D’abord, le jeu installe un climat de confiance. En sortant du cadre habituel, il permet d’aborder des sujets parfois sensibles — comme la bientraitance ou les erreurs — de manière plus libre, moins formelle.
Ensuite, il renforce la dynamique de groupe. En jouant ensemble, on coopère, on se découvre autrement, on construit une réponse collective. C’est une façon concrète de nourrir la cohésion d’équipe.
Le jeu, c’est aussi du plaisir et de l’émotion. Rire, se surprendre, relever un défi… Ce sont des émotions positives qui marquent les esprits et qui aident à retenir l’essentiel.
Autre point clé : dans un quotidien souvent sous tension, le jeu offre une pause utile. Un moment à la fois structuré et respirant, où les professionnels peuvent souffler tout en apprenant.
Enfin, le jeu donne la main aux équipes. On ne subit plus une formation descendante : on expérimente, on interagit, on construit ensemble. Et c’est là que les messages prennent tout leur sens.
Un outil au service de l'amélioration continue de la qualité
La qualité ne doit pas rester l'affaire des experts ou des cadres. La ludopédagogie peut devenir un véritable levier pour démocratiser la culture de l'amélioration continue dans tous les services d'un ESSMS.
Voici ses apports clés :
- Dramatiser les enjeux de la qualité : le jeu rend les thématiques plus accessibles et compréhensibles pour tous.
- Renforcer l’acculturation progressive : des formats courts, réguliers, conviviaux ancrent naturellement les principes qualité dans les pratiques.

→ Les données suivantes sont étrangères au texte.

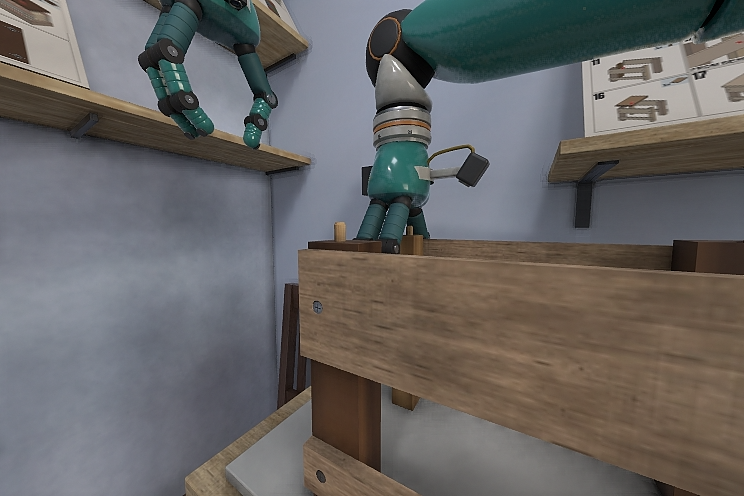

- Impliquer tous les métiers : soignants, agents hôteliers, personnels administratifs… tout le monde peut apprendre et contribuer.
- Valoriser les savoirs de terrain : les jeux bien conçus intègrent des cas réels, des retours d’expérience, les réflexions du quotidien.
- Initier des changements de posture : sur les risques, les droits des usagers, la bientraitance…
- Marquer les esprits : une activité bien animée, émotionnellement engageante, laisse une empreinte durable. Ce qui a été vécu est mieux retenu et plus facilement réinvesti.
C’est un excellent outil pour accompagner de nouvelles pratiques ou la préparation à une évaluation.